Black God's Shadow
- Cover of the first edition
- Author: C. L. Moore
- Illustrator: Alicia Austin
- Cover artist: Alicia Austin
- Language: English
- Series: Jirel of Joiry
- Genre: Fantasy
- Publisher: Donald M. Grant, Publisher, Inc.
- Publication date: 1977
- Publication place: United States
- Media type: Print (hardback)
- Pages: 252
- OCLC: 15625420

= Black God's Shadow =

Book of fantasy short stories by C.L. Moore

Black God's Shadow is a collection of fantasy short stories by American writer C. L. Moore and illustrator Alicia Austin.

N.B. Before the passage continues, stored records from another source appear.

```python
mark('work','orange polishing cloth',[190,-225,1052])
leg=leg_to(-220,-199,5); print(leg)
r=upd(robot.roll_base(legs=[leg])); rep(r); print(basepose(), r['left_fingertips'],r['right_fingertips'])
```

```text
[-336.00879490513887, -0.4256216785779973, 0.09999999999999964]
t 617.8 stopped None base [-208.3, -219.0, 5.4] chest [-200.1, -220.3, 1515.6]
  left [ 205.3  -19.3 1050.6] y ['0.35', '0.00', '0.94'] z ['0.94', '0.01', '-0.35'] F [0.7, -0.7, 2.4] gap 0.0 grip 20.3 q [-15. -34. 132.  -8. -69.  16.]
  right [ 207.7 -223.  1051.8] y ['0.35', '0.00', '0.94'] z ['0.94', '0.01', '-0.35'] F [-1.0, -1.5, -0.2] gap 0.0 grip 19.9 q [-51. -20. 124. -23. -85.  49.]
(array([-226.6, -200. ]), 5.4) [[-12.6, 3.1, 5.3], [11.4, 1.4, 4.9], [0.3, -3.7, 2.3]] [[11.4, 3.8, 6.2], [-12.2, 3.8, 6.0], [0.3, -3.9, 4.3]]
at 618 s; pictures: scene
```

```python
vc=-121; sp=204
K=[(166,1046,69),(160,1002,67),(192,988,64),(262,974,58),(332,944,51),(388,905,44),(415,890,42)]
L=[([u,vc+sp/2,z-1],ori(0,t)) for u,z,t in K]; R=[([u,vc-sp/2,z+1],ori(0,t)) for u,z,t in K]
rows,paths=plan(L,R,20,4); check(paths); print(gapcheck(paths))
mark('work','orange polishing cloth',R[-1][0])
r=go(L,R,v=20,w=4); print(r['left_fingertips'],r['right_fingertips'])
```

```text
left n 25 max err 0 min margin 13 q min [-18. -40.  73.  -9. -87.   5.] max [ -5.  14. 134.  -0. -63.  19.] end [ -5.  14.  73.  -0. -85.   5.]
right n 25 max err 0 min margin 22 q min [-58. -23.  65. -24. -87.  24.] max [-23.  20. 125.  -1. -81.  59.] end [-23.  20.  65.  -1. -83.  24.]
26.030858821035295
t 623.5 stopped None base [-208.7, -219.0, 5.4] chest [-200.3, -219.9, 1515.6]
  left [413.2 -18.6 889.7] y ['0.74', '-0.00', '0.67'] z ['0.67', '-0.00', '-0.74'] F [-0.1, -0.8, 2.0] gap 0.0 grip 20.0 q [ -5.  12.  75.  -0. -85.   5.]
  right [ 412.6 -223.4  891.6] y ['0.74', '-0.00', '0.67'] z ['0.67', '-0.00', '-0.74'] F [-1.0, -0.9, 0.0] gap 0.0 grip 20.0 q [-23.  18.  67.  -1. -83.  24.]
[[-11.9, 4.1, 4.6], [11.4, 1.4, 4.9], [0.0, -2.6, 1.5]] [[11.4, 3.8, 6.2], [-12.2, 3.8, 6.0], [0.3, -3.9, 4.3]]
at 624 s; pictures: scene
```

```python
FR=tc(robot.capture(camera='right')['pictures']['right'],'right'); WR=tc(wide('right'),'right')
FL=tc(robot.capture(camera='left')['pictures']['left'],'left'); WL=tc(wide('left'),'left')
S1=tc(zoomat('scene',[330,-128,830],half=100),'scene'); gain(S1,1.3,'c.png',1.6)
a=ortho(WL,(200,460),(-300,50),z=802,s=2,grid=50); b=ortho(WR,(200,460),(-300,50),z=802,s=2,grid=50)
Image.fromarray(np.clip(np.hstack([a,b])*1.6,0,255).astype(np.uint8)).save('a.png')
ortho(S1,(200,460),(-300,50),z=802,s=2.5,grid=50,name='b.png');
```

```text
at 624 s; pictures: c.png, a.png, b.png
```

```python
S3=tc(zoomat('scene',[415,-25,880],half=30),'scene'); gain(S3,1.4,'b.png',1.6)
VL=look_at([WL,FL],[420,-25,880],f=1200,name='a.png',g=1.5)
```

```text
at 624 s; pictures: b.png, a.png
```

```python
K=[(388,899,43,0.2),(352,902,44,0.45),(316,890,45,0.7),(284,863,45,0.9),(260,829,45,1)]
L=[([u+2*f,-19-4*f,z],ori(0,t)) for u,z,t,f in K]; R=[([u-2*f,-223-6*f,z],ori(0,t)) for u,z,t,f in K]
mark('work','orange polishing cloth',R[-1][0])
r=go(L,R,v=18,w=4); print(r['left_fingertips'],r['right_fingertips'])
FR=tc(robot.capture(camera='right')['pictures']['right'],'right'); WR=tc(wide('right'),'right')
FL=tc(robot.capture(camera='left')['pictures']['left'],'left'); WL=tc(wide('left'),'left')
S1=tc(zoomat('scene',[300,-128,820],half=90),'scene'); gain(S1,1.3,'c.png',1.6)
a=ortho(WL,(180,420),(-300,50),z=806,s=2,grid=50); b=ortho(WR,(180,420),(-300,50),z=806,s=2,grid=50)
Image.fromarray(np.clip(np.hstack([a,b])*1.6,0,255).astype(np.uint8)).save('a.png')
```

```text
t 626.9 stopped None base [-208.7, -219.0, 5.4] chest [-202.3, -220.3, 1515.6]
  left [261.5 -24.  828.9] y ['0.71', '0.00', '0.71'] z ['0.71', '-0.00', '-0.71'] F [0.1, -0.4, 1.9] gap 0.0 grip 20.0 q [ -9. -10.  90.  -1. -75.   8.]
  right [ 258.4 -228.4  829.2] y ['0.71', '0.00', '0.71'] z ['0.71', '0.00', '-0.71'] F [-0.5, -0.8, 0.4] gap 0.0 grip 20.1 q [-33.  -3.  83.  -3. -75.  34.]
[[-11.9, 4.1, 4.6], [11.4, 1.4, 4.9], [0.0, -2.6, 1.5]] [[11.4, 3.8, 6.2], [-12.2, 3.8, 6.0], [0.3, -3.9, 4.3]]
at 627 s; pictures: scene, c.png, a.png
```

It was first published in 1977 by Donald M. Grant, Publisher, Inc. in an edition of 2,550 copies, of which 150 were bound in buckram, boxed, and signed by the author and artist. The stories feature Moore's character Jirel of Joiry, and originally appeared in the magazine Weird Tales. The stories were previously collected in a different configuration under the title Jirel of Joiry (1969).

==Contents==
- "Black God's Kiss"
- "Black God's Shadow"
- "Jirel Meets Magic"
- "The Dark Land"
- "Hellsgarde"

==General references==
- Chalker, Jack L. (1998). "The Science-Fantasy Publishers: A Bibliographic History, 1923-1998"
- Contento, William G.. "Index to Science Fiction Anthologies and Collections"
- Reginald, Robert (1992). "Science Fiction and Fantasy Literature 1975-1991"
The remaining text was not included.